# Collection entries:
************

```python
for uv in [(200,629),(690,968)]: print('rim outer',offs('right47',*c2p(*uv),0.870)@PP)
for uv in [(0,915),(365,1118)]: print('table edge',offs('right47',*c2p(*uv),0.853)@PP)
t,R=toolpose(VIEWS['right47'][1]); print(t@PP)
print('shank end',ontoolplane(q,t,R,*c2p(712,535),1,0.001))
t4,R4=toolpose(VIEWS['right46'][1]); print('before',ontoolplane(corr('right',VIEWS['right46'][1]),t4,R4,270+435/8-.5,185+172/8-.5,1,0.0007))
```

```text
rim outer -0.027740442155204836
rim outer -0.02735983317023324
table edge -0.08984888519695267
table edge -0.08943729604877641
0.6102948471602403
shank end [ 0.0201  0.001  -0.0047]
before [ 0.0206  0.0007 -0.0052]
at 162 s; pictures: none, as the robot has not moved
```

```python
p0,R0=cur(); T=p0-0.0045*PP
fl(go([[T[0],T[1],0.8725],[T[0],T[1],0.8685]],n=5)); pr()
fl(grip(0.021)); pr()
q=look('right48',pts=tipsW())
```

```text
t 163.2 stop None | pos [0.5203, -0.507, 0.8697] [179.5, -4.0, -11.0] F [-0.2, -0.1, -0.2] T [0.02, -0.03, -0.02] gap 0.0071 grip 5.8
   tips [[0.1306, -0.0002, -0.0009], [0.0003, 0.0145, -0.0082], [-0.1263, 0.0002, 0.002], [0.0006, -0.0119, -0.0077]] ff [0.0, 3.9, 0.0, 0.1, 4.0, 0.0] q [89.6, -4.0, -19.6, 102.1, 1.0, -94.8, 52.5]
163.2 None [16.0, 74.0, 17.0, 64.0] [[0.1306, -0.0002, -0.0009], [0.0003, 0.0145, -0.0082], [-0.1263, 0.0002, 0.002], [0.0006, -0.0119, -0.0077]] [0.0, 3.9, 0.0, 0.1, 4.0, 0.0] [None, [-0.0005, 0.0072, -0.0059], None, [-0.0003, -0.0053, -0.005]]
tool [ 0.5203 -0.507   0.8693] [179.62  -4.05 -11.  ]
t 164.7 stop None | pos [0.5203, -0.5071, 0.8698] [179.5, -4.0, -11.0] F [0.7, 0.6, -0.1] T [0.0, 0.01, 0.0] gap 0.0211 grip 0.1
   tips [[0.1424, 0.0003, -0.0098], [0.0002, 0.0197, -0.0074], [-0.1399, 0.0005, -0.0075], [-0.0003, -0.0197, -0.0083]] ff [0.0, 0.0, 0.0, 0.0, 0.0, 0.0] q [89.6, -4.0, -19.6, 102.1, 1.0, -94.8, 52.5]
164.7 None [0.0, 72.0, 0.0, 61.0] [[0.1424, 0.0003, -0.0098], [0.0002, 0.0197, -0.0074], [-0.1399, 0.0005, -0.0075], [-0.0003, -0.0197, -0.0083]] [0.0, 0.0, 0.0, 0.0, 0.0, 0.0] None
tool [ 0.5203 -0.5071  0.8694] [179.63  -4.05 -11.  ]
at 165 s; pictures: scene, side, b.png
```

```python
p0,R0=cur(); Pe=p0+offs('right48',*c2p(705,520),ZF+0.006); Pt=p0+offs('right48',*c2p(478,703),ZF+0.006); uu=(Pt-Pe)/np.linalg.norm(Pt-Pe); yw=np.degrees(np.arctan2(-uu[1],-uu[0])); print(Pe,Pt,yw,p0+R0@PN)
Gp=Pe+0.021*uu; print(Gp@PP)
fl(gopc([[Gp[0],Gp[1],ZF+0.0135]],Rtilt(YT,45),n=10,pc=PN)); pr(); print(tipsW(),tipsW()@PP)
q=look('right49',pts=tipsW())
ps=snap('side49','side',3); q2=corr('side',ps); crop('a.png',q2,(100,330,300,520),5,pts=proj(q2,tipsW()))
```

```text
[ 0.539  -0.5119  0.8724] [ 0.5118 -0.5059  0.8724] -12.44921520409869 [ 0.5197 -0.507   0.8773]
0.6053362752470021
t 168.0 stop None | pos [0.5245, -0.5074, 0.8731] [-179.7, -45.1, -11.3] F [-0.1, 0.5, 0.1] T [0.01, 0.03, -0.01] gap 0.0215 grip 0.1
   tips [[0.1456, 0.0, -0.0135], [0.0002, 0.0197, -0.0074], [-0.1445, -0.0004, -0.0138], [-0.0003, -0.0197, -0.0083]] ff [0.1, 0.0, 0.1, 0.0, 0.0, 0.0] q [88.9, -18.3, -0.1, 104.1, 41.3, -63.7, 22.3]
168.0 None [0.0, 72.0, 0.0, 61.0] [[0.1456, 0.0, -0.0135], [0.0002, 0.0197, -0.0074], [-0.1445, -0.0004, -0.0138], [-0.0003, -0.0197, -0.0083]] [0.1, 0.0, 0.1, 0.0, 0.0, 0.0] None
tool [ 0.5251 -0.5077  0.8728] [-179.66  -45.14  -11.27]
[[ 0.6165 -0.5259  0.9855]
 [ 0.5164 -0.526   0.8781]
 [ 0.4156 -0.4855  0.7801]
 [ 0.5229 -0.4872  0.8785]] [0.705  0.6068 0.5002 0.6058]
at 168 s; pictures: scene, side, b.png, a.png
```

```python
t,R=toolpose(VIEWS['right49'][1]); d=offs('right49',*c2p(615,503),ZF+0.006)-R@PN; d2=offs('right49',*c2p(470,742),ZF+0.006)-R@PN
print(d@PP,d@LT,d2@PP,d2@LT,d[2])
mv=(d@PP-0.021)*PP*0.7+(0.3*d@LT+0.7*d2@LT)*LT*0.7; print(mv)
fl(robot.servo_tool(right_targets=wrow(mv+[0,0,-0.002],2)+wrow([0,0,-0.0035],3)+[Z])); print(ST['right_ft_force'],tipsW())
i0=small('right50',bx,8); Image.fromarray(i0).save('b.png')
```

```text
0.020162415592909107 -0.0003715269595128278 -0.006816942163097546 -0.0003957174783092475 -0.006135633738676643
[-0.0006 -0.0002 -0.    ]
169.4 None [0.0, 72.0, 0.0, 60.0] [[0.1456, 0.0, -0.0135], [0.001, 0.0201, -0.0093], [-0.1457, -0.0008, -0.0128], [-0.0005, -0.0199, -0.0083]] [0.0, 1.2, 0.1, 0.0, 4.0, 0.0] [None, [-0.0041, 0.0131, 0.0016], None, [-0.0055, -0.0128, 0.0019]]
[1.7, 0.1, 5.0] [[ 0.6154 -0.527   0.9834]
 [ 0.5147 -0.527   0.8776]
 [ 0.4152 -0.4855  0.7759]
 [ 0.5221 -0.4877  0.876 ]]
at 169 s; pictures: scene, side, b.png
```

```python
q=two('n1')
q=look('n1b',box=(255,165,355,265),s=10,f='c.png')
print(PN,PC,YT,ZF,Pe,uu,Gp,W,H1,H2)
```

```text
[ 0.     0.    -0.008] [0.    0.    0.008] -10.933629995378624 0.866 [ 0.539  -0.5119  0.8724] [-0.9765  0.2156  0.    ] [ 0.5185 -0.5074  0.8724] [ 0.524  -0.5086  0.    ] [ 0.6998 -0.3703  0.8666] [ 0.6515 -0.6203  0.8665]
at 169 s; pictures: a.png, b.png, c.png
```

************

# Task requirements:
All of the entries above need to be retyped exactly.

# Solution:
```python
for uv in [(200,629),(690,968)]: print('rim outer',offs('right47',*c2p(*uv),0.870)@PP)
for uv in [(0,915),(365,1118)]: print('table edge',offs('right47',*c2p(*uv),0.853)@PP)
t,R=toolpose(VIEWS['right47'][1]); print(t@PP)
print('shank end',ontoolplane(q,t,R,*c2p(712,535),1,0.001))
t4,R4=toolpose(VIEWS['right46'][1]); print('before',ontoolplane(corr('right',VIEWS['right46'][1]),t4,R4,270+435/8-.5,185+172/8-.5,1,0.0007))
```

```text
rim outer -0.027740442155204836
rim outer -0.02735983317023324
table edge -0.08984888519695267
table edge -0.08943729604877641
0.6102948471602403
shank end [ 0.0201  0.001  -0.0047]
before [ 0.0206  0.0007 -0.0052]
at 162 s; pictures: none, as the robot has not moved
```

```python
p0,R0=cur(); T=p0-0.0045*PP
fl(go([[T[0],T[1],0.8725],[T[0],T[1],0.8685]],n=5)); pr()
fl(grip(0.021)); pr()
q=look('right48',pts=tipsW())
```

```text
t 163.2 stop None | pos [0.5203, -0.507, 0.8697] [179.5, -4.0, -11.0] F [-0.2, -0.1, -0.2] T [0.02, -0.03, -0.02] gap 0.0071 grip 5.8
   tips [[0.1306, -0.0002, -0.0009], [0.0003, 0.0145, -0.0082], [-0.1263, 0.0002, 0.002], [0.0006, -0.0119, -0.0077]] ff [0.0, 3.9, 0.0, 0.1, 4.0, 0.0] q [89.6, -4.0, -19.6, 102.1, 1.0, -94.8, 52.5]
163.2 None [16.0, 74.0, 17.0, 64.0] [[0.1306, -0.0002, -0.0009], [0.0003, 0.0145, -0.0082], [-0.1263, 0.0002, 0.002], [0.0006, -0.0119, -0.0077]] [0.0, 3.9, 0.0, 0.1, 4.0, 0.0] [None, [-0.0005, 0.0072, -0.0059], None, [-0.0003, -0.0053, -0.005]]
tool [ 0.5203 -0.507   0.8693] [179.62  -4.05 -11.  ]
t 164.7 stop None | pos [0.5203, -0.5071, 0.8698] [179.5, -4.0, -11.0] F [0.7, 0.6, -0.1] T [0.0, 0.01, 0.0] gap 0.0211 grip 0.1
   tips [[0.1424, 0.0003, -0.0098], [0.0002, 0.0197, -0.0074], [-0.1399, 0.0005, -0.0075], [-0.0003, -0.0197, -0.0083]] ff [0.0, 0.0, 0.0, 0.0, 0.0, 0.0] q [89.6, -4.0, -19.6, 102.1, 1.0, -94.8, 52.5]
164.7 None [0.0, 72.0, 0.0, 61.0] [[0.1424, 0.0003, -0.0098], [0.0002, 0.0197, -0.0074], [-0.1399, 0.0005, -0.0075], [-0.0003, -0.0197, -0.0083]] [0.0, 0.0, 0.0, 0.0, 0.0, 0.0] None
tool [ 0.5203 -0.5071  0.8694] [179.63  -4.05 -11.  ]
at 165 s; pictures: scene, side, b.png
```

```python
p0,R0=cur(); Pe=p0+offs('right48',*c2p(705,520),ZF+0.006); Pt=p0+offs('right48',*c2p(478,703),ZF+0.006); uu=(Pt-Pe)/np.linalg.norm(Pt-Pe); yw=np.degrees(np.arctan2(-uu[1],-uu[0])); print(Pe,Pt,yw,p0+R0@PN)
Gp=Pe+0.021*uu; print(Gp@PP)
fl(gopc([[Gp[0],Gp[1],ZF+0.0135]],Rtilt(YT,45),n=10,pc=PN)); pr(); print(tipsW(),tipsW()@PP)
q=look('right49',pts=tipsW())
ps=snap('side49','side',3); q2=corr('side',ps); crop('a.png',q2,(100,330,300,520),5,pts=proj(q2,tipsW()))
```

```text
[ 0.539  -0.5119  0.8724] [ 0.5118 -0.5059  0.8724] -12.44921520409869 [ 0.5197 -0.507   0.8773]
0.6053362752470021
t 168.0 stop None | pos [0.5245, -0.5074, 0.8731] [-179.7, -45.1, -11.3] F [-0.1, 0.5, 0.1] T [0.01, 0.03, -0.01] gap 0.0215 grip 0.1
   tips [[0.1456, 0.0, -0.0135], [0.0002, 0.0197, -0.0074], [-0.1445, -0.0004, -0.0138], [-0.0003, -0.0197, -0.0083]] ff [0.1, 0.0, 0.1, 0.0, 0.0, 0.0] q [88.9, -18.3, -0.1, 104.1, 41.3, -63.7, 22.3]
168.0 None [0.0, 72.0, 0.0, 61.0] [[0.1456, 0.0, -0.0135], [0.0002, 0.0197, -0.0074], [-0.1445, -0.0004, -0.0138], [-0.0003, -0.0197, -0.0083]] [0.1, 0.0, 0.1, 0.0, 0.0, 0.0] None
tool [ 0.5251 -0.5077  0.8728] [-179.66  -45.14  -11.27]
[[ 0.6165 -0.5259  0.9855]
 [ 0.5164 -0.526   0.8781]
 [ 0.4156 -0.4855  0.7801]
 [ 0.5229 -0.4872  0.8785]] [0.705  0.6068 0.5002 0.6058]
at 168 s; pictures: scene, side, b.png, a.png
```

```python
t,R=toolpose(VIEWS['right49'][1]); d=offs('right49',*c2p(615,503),ZF+0.006)-R@PN; d2=offs('right49',*c2p(470,742),ZF+0.006)-R@PN
print(d@PP,d@LT,d2@PP,d2@LT,d[2])
mv=(d@PP-0.021)*PP*0.7+(0.3*d@LT+0.7*d2@LT)*LT*0.7; print(mv)
fl(robot.servo_tool(right_targets=wrow(mv+[0,0,-0.002],2)+wrow([0,0,-0.0035],3)+[Z])); print(ST['right_ft_force'],tipsW())
i0=small('right50',bx,8); Image.fromarray(i0).save('b.png')
```

```text
0.020162415592909107 -0.0003715269595128278 -0.006816942163097546 -0.0003957174783092475 -0.006135633738676643
[-0.0006 -0.0002 -0.    ]
169.4 None [0.0, 72.0, 0.0, 60.0] [[0.1456, 0.0, -0.0135], [0.001, 0.0201, -0.0093], [-0.1457, -0.0008, -0.0128], [-0.0005, -0.0199, -0.0083]] [0.0, 1.2, 0.1, 0.0, 4.0, 0.0] [None, [-0.0041, 0.0131, 0.0016], None, [-0.0055, -0.0128, 0.0019]]
[1.7, 0.1, 5.0] [[ 0.6154 -0.527   0.9834]
 [ 0.5147 -0.527   0.8776]
 [ 0.4152 -0.4855  0.7759]
 [ 0.5221 -0.4877  0.876 ]]
at 169 s; pictures: scene, side, b.png
```

```python
q=two('n1')
q=look('n1b',box=(255,165,355,265),s=10,f='c.png')
print(PN,PC,YT,ZF,Pe,uu,Gp,W,H1,H2)
```

```text
[ 0.     0.    -0.008] [0.    0.    0.008] -10.933629995378624 0.866 [ 0.539  -0.5119  0.8724] [-0.9765  0.2156  0.    ] [ 0.5185 -0.5074  0.8724] [ 0.524  -0.5086  0.    ] [ 0.6998 -0.3703  0.8666] [ 0.6515 -0.6203  0.8665]
at 169 s; pictures: a.png, b.png, c.png
```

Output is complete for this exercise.